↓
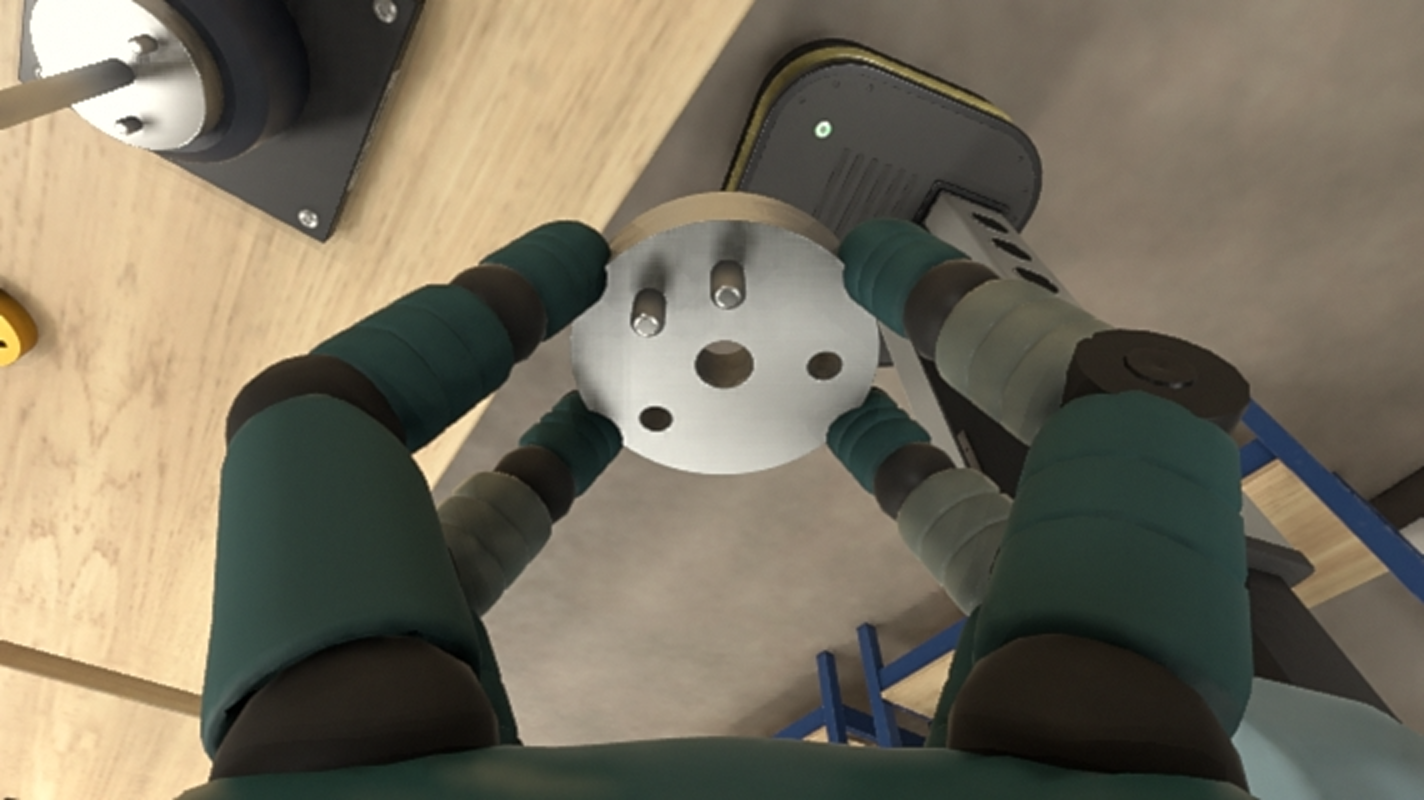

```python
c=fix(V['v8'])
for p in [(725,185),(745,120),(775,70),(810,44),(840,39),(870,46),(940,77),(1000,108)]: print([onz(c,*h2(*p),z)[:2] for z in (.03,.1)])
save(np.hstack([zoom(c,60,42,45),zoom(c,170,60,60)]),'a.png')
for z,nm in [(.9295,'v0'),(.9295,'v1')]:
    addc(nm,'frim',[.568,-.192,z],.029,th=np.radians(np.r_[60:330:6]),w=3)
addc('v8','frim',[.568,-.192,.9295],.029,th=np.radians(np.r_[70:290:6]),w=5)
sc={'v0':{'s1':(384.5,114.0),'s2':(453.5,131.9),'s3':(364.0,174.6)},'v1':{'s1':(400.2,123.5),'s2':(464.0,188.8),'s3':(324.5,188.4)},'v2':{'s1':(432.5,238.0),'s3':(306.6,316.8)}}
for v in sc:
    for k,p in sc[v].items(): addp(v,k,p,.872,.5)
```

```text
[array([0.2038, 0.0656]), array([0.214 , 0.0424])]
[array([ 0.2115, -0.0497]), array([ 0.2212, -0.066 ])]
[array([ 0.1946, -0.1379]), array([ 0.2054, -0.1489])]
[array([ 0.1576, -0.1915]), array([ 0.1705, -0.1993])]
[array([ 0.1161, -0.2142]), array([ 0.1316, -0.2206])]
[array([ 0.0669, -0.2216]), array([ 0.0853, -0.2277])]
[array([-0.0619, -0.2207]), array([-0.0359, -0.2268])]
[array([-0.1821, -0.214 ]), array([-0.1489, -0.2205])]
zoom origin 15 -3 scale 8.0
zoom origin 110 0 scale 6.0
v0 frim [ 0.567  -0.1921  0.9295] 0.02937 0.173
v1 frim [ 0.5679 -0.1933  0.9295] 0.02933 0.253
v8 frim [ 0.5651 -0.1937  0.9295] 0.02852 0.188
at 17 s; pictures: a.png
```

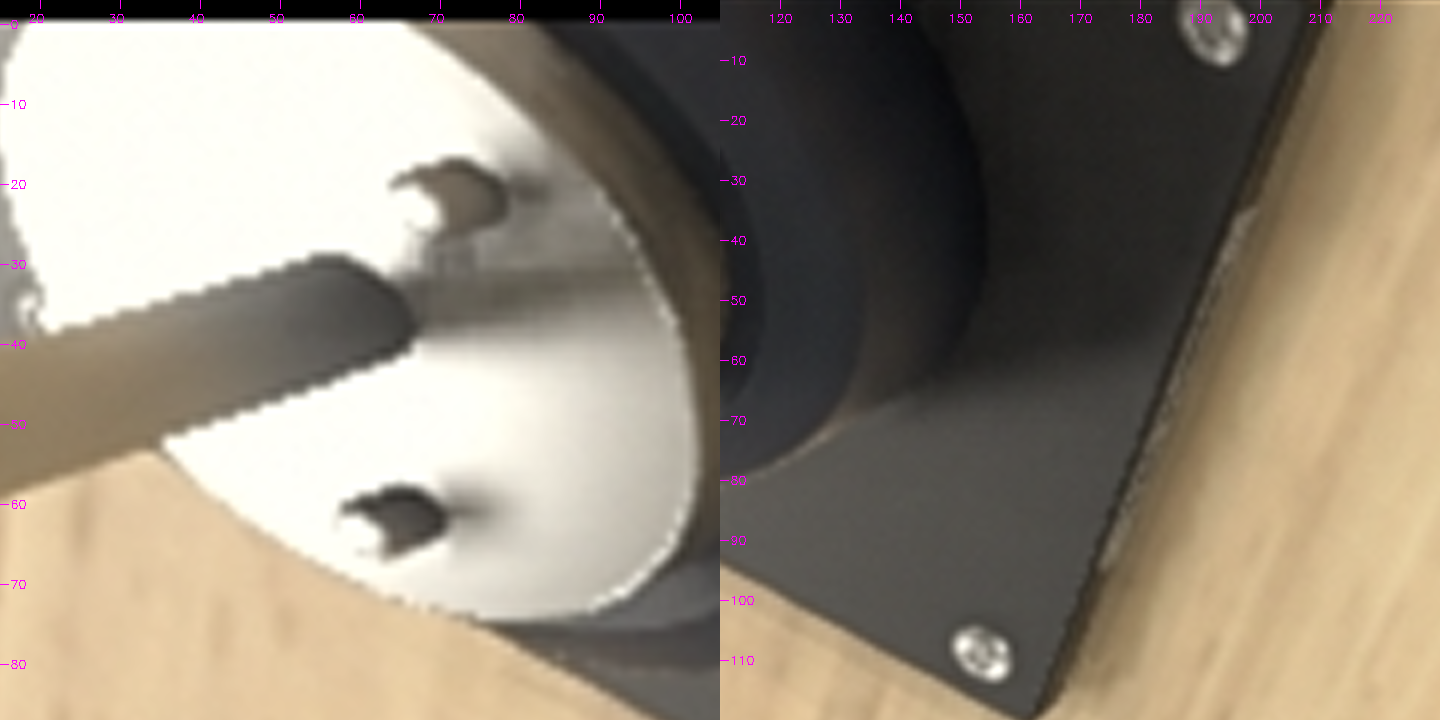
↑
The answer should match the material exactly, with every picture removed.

```python
c=fix(V['v8'])
for p in [(725,185),(745,120),(775,70),(810,44),(840,39),(870,46),(940,77),(1000,108)]: print([onz(c,*h2(*p),z)[:2] for z in (.03,.1)])
save(np.hstack([zoom(c,60,42,45),zoom(c,170,60,60)]),'a.png')
for z,nm in [(.9295,'v0'),(.9295,'v1')]:
    addc(nm,'frim',[.568,-.192,z],.029,th=np.radians(np.r_[60:330:6]),w=3)
addc('v8','frim',[.568,-.192,.9295],.029,th=np.radians(np.r_[70:290:6]),w=5)
sc={'v0':{'s1':(384.5,114.0),'s2':(453.5,131.9),'s3':(364.0,174.6)},'v1':{'s1':(400.2,123.5),'s2':(464.0,188.8),'s3':(324.5,188.4)},'v2':{'s1':(432.5,238.0),'s3':(306.6,316.8)}}
for v in sc:
    for k,p in sc[v].items(): addp(v,k,p,.872,.5)
```

```text
[array([0.2038, 0.0656]), array([0.214 , 0.0424])]
[array([ 0.2115, -0.0497]), array([ 0.2212, -0.066 ])]
[array([ 0.1946, -0.1379]), array([ 0.2054, -0.1489])]
[array([ 0.1576, -0.1915]), array([ 0.1705, -0.1993])]
[array([ 0.1161, -0.2142]), array([ 0.1316, -0.2206])]
[array([ 0.0669, -0.2216]), array([ 0.0853, -0.2277])]
[array([-0.0619, -0.2207]), array([-0.0359, -0.2268])]
[array([-0.1821, -0.214 ]), array([-0.1489, -0.2205])]
zoom origin 15 -3 scale 8.0
zoom origin 110 0 scale 6.0
v0 frim [ 0.567  -0.1921  0.9295] 0.02937 0.173
v1 frim [ 0.5679 -0.1933  0.9295] 0.02933 0.253
v8 frim [ 0.5651 -0.1937  0.9295] 0.02852 0.188
at 17 s; pictures: a.png
```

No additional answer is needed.